Bioengineered vascular access maintains structural integrity in response to arteriovenous flow and repeated needle puncture

ObjectiveTissue-engineered blood vessels (TEBV) have been proposed as an alternative to prosthetic grafts for dialysis access. However, arteriovenous (AV) grafts must withstand extreme flow rates and frequent needle trauma. In a proof-of-concept study, we sought to determine whether scaffold-based TEBV could withstand the hemodynamic and mechanical challenges of chronic dialysis access.MethodsTEBV were constructed using decellularized arterial scaffolds seeded with autologous ovine endothelial cells (EC) derived from circulating endothelial progenitor cells (EPC) using a novel high-affinity capture approach. Seeded scaffolds were preconditioned to arterial pressure and flow in a bioreactor for 2 weeks prior to implantation to create carotid artery to jugular vein AV grafts in each animal.

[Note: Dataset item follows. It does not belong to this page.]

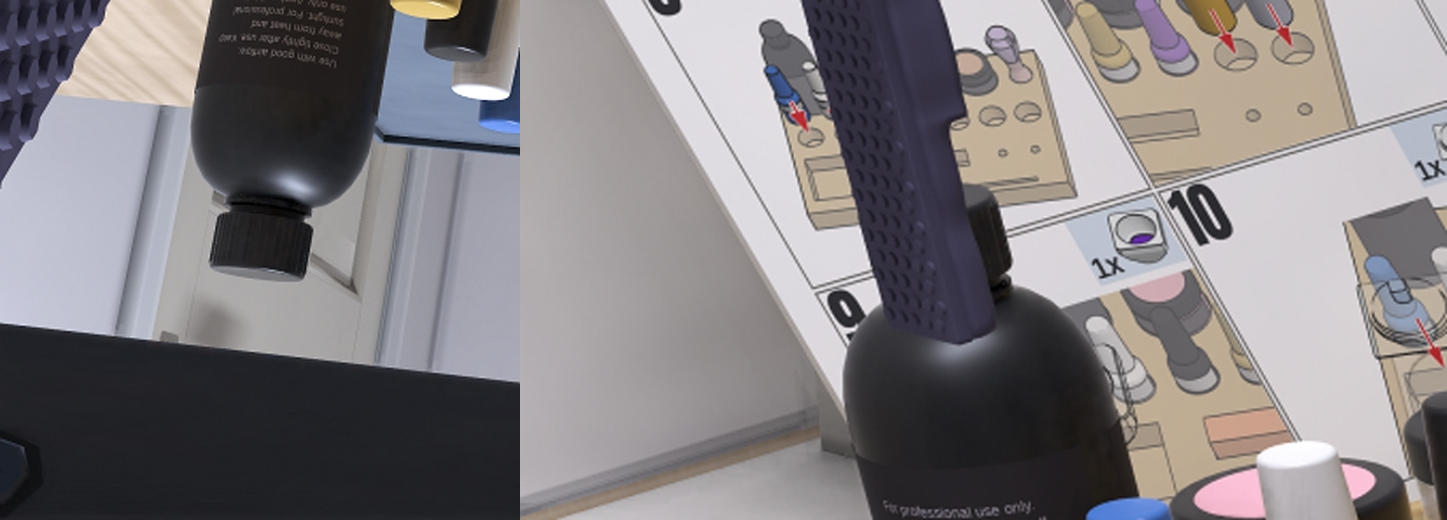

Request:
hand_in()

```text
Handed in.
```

TEBV were healed for 1 month before initiating percutaneous needle puncture 3 days/week. TEBV wall geometry and patency were monitored using duplex imaging and were either explanted for histologic analysis at 2 months (n = 5) or followed for up to 6 months until venous outflow stenosis threatened AV graft patency (n = 6).ResultsDespite high flow, TEBV maintained stable geometry with only modest wall dilation (under 6%) by 4 months after implantation. Needle access was well tolerated with a single puncture site complication, a small pseudoaneurysm, occurring in the late group. Time-to-hemostasis at puncture sites averaged 4 ± 2 minutes. Histologic analysis at 2 months demonstrated repopulation of the outer TEBV wall by host cells and healing of needle punctures by cellular ingrowth and new matrix deposition along the tract. TEBV followed beyond 2 months showed stable wall geometry but, consistent with the primary mode of clinical AV graft failure, all TEBV eventually developed venous anastomotic stenosis (mean, 4.4 ± 0.9 months; range, 3.3-5.6 months postimplantation; n = 6).ConclusionsThis pilot study supports the concept of creating dialysis access from scaffold-based autologous TEBV. Engineered AV grafts were created within a clinically relevant time frame and demonstrated stable wall geometry despite high flow and repeated puncture. Cellular ingrowth and puncture site healing may improve wall durability, but venous outflow stenosis remains the primary mode of TEBV graft failure in the ovine model.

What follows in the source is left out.